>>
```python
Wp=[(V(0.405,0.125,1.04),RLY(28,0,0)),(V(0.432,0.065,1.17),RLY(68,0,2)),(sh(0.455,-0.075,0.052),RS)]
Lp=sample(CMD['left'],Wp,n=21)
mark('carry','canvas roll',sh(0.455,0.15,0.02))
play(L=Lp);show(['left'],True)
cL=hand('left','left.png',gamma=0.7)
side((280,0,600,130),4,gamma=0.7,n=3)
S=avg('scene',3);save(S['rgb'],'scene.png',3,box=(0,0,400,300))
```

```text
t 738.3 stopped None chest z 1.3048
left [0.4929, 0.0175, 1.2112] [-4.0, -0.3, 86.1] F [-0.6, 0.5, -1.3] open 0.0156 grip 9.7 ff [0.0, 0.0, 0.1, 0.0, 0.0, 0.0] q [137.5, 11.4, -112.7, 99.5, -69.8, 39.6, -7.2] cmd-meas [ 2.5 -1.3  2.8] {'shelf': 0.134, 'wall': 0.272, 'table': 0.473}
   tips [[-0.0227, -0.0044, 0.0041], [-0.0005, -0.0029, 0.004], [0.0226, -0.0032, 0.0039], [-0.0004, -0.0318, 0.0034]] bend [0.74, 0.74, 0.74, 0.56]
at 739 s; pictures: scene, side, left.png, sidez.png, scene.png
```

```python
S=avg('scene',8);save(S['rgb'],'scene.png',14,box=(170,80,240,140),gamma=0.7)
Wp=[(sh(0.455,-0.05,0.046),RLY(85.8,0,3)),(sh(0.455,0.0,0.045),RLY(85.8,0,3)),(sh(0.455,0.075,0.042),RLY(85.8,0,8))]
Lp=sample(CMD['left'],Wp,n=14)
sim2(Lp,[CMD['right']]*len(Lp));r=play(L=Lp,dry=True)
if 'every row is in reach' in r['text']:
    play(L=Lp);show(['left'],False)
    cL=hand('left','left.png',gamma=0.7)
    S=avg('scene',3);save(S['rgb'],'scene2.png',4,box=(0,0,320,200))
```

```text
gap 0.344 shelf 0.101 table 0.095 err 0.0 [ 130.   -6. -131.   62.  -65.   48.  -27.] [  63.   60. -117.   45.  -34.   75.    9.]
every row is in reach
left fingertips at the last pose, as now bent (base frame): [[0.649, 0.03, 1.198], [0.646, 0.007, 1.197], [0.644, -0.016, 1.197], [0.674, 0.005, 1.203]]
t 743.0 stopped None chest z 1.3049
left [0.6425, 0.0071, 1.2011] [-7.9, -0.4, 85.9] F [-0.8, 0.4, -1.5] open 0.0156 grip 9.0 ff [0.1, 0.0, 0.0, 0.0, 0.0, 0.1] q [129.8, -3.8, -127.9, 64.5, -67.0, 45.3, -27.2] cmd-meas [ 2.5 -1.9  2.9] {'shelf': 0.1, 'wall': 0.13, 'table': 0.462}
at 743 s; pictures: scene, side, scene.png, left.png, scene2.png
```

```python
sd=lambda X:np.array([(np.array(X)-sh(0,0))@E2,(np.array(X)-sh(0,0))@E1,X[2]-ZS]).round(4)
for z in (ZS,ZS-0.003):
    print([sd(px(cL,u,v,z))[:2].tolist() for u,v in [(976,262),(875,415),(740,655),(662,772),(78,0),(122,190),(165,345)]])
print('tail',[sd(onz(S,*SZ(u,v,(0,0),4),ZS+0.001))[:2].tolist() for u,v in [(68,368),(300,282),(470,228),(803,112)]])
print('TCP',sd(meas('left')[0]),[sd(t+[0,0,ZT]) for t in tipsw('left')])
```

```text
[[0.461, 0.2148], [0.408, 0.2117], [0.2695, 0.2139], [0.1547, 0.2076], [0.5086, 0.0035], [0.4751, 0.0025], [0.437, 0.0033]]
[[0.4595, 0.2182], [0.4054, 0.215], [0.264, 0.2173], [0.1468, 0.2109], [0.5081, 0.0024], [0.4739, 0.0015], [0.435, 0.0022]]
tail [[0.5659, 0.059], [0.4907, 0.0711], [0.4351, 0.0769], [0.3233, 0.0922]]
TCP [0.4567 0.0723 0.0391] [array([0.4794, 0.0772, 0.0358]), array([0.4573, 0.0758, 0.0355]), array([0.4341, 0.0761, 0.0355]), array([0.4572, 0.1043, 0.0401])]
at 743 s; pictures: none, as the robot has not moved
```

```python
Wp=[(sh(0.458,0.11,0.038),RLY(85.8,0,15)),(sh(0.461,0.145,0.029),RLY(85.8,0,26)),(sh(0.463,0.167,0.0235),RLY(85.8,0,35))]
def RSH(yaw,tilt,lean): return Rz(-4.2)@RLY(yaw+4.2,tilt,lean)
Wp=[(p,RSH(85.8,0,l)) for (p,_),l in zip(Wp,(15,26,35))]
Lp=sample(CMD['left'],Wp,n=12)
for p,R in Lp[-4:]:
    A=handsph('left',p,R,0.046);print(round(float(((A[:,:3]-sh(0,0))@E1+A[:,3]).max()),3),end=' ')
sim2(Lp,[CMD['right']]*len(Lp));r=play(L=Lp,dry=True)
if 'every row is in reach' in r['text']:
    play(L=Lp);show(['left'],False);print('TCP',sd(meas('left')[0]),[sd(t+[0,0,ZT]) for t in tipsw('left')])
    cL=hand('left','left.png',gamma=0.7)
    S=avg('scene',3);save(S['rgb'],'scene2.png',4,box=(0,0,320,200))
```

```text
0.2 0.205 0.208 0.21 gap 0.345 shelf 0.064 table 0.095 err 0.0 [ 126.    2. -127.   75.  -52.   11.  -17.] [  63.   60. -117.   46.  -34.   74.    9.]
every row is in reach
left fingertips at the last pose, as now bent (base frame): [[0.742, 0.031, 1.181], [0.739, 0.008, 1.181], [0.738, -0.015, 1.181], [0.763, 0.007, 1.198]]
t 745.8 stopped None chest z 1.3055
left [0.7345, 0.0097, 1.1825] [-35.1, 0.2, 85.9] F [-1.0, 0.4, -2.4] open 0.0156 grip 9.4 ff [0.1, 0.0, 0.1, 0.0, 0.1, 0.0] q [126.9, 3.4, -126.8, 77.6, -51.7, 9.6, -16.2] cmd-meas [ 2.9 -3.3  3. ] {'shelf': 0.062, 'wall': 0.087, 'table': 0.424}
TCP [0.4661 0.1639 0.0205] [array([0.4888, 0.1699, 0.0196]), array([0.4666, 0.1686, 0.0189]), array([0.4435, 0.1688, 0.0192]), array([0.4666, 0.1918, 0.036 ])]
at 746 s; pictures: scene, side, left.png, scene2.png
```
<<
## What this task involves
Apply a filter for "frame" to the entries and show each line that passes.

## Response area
left fingertips at the last pose, as now bent (base frame): [[0.649, 0.03, 1.198], [0.646, 0.007, 1.197], [0.644, -0.016, 1.197], [0.674, 0.005, 1.203]]
left fingertips at the last pose, as now bent (base frame): [[0.742, 0.031, 1.181], [0.739, 0.008, 1.181], [0.738, -0.015, 1.181], [0.763, 0.007, 1.198]]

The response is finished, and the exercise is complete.